Lebanon Follows Venezuela Into Hyperinflation Wilderness

Admin July 24, 2020 12:04 pm Comments Off on Lebanon Follows Venezuela Into Hyperinflation Wilderness

A woman has her temperature checked in front of an H&M store, on Hamra Street in Beirut, Lebanon, May 18, 2020. Photo: Reuters / Mohamed Azakir.

Hyperinflation has blighted Zimbabwe, Venezuela and the former Yugoslavia among others over the years.

Now, Lebanon has been gripped by the phenomenon, becoming the first country in the Middle East and North Africa to suffer from rapid, runaway price rises for goods and services.

It joins Venezuela, which has been locked in hyperinflation since April, its second bout in recent years, according to Steve H. Hanke, Professor of Applied Economics at the Johns Hopkins University and an expert on the topic.

The occurrence happens when a country’s inflation rate exceeds 50 percent per month over a period of time, defined by Hanke as 30 consecutive days. That happened in Lebanon this week.

“Lebanon is the first MENA country in history to experience a hyperinflation,” said Hanke, who with his colleague Nicholas Krus has traced 61 other episodes of hyperinflation in world history, such as Hungary in 1945 and Yugoslavia between 1992 and 1994 when hyperinflation peaked at 313 million percent per month.

“The underlying causes of inflation are always the same,” said Hanke. “Governments start running larger and larger fiscal deficits and call on the central bank to fund those deficits because tax and bond financing avenues are inadequate. In hyperinflations, central banks are required to virtually fund the governments entire fiscal operations.”

Entangled in its worst crisis since the 1975-90 civil war, Lebanon’s plight has worsened since defaulting on its debt in March after years of financial engineering by the central bank to help fund the government. Food and clothing costs surged 190 percent and 172 percent respectively in May from a year earlier, according to official data cited by Credit Libanais.

Modest advances in Venezuela in taming inflation since last year have been wiped out by chronic fuel shortages and a plummeting exchange rate. After peaking in 2018 at 1.8 million percent, according to official data, inflation slowed last year as the government eased economic controls, helping keep monthly consumer price increases below 30 percent in February and March.

Although the number of emerging and frontier markets currently experiencing severe inflation problems is rather low, it is increasing, said Hanke, adding that the impact of COVID-19 had not worsened inflation in troubled currency countries to any significant degree.

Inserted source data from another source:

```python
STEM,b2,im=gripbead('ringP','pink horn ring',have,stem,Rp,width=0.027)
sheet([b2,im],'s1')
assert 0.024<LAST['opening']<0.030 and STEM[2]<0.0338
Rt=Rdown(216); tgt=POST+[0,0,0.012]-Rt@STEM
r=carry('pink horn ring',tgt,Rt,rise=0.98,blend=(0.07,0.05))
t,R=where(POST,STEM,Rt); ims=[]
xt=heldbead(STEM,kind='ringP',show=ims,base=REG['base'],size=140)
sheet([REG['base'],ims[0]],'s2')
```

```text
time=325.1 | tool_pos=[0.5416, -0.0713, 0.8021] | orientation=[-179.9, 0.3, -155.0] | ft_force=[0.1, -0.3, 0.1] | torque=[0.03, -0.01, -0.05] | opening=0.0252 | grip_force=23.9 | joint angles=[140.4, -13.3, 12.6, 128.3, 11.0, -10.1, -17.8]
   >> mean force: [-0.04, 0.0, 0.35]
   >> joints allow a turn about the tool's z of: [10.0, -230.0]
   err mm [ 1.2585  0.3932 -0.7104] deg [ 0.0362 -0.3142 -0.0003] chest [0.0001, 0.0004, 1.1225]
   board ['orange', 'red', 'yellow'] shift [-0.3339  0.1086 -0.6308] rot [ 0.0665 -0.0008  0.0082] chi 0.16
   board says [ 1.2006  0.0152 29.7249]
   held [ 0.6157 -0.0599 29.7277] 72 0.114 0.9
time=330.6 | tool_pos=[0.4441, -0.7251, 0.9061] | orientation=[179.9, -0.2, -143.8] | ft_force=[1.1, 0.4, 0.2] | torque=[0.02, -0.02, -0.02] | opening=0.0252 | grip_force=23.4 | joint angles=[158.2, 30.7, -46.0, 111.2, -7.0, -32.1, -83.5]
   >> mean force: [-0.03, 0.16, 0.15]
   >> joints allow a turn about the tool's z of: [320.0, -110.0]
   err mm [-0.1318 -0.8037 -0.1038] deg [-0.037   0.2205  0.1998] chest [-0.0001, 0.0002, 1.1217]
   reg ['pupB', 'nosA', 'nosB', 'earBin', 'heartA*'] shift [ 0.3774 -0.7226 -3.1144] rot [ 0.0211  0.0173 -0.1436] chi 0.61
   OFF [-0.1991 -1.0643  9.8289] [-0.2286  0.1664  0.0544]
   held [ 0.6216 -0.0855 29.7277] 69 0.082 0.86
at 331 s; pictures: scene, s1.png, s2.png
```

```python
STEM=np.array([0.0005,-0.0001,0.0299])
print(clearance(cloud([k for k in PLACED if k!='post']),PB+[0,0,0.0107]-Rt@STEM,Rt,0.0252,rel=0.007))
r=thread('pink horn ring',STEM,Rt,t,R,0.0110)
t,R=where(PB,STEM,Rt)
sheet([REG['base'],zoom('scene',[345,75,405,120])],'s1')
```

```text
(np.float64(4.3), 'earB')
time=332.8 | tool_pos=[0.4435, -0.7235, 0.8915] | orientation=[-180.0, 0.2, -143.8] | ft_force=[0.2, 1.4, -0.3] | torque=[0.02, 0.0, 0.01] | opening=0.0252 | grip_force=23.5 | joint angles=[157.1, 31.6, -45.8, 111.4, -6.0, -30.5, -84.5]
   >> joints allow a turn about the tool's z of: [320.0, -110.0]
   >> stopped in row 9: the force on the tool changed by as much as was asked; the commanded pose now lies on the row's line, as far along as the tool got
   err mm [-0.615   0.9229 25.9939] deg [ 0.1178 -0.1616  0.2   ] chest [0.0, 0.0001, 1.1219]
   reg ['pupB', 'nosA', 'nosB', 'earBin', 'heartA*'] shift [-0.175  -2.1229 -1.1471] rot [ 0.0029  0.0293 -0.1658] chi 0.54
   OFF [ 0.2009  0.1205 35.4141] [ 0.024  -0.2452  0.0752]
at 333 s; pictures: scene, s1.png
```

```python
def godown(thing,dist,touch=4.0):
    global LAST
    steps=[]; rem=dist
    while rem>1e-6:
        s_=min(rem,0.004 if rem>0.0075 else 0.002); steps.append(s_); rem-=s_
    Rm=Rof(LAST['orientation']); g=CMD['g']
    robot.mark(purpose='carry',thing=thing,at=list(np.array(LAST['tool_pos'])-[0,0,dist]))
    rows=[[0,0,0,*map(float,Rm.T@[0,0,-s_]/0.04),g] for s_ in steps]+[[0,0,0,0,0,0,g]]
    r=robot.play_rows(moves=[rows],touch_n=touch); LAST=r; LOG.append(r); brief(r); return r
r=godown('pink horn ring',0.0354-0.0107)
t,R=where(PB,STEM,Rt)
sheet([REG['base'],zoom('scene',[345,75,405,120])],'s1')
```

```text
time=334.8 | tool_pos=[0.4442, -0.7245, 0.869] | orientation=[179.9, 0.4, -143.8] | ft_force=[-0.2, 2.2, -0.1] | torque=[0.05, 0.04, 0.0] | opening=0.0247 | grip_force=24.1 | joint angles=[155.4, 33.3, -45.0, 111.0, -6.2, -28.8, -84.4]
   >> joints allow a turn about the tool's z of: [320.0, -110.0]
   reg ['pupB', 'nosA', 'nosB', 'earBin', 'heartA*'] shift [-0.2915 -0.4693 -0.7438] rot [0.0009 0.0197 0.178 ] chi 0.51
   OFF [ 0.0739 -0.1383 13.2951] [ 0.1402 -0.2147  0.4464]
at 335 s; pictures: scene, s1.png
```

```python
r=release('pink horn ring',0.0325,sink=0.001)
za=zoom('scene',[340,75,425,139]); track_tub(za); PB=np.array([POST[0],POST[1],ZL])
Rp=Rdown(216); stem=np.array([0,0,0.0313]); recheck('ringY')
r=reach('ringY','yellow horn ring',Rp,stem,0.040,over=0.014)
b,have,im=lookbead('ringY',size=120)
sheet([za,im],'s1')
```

Zimbabwe, Syria, Sudan and Iran are facing surging inflation, but none are currently suffering hyperinflation, said Hanke.

Expectations for long-term inflation for emerging markets rose steeply in the initial onset of the pandemic, particularly for more vulnerable economies. But those expectations have since eased to record lows for many emerging markets.

In a bid to stimulate their economies, many emerging market central banks aggressively eased monetary policy in the wake of the pandemic, moves made possible by their low inflation and huge quantitative easing by developed market central banks.